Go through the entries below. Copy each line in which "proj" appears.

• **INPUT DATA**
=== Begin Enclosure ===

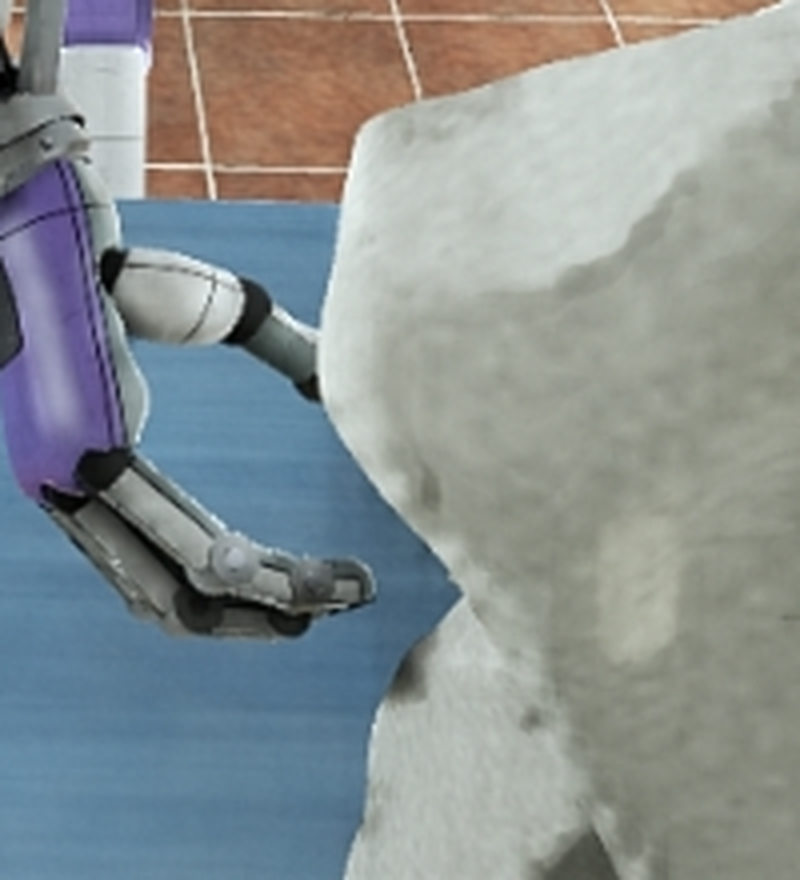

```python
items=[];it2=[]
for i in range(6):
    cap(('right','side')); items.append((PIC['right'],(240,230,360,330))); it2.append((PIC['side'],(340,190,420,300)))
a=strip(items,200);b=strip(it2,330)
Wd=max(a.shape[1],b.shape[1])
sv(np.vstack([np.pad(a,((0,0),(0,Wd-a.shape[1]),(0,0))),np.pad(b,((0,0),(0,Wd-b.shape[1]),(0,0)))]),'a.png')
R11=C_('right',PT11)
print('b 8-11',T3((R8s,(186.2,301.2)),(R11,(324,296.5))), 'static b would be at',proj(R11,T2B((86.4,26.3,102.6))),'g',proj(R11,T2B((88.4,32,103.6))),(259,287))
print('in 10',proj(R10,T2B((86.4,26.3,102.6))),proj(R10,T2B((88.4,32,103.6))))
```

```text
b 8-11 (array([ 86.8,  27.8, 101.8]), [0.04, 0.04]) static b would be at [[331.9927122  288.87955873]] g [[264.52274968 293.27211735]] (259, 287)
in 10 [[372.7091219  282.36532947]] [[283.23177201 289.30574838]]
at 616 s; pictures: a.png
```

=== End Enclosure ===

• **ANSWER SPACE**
print('b 8-11',T3((R8s,(186.2,301.2)),(R11,(324,296.5))), 'static b would be at',proj(R11,T2B((86.4,26.3,102.6))),'g',proj(R11,T2B((88.4,32,103.6))),(259,287))
print('in 10',proj(R10,T2B((86.4,26.3,102.6))),proj(R10,T2B((88.4,32,103.6))))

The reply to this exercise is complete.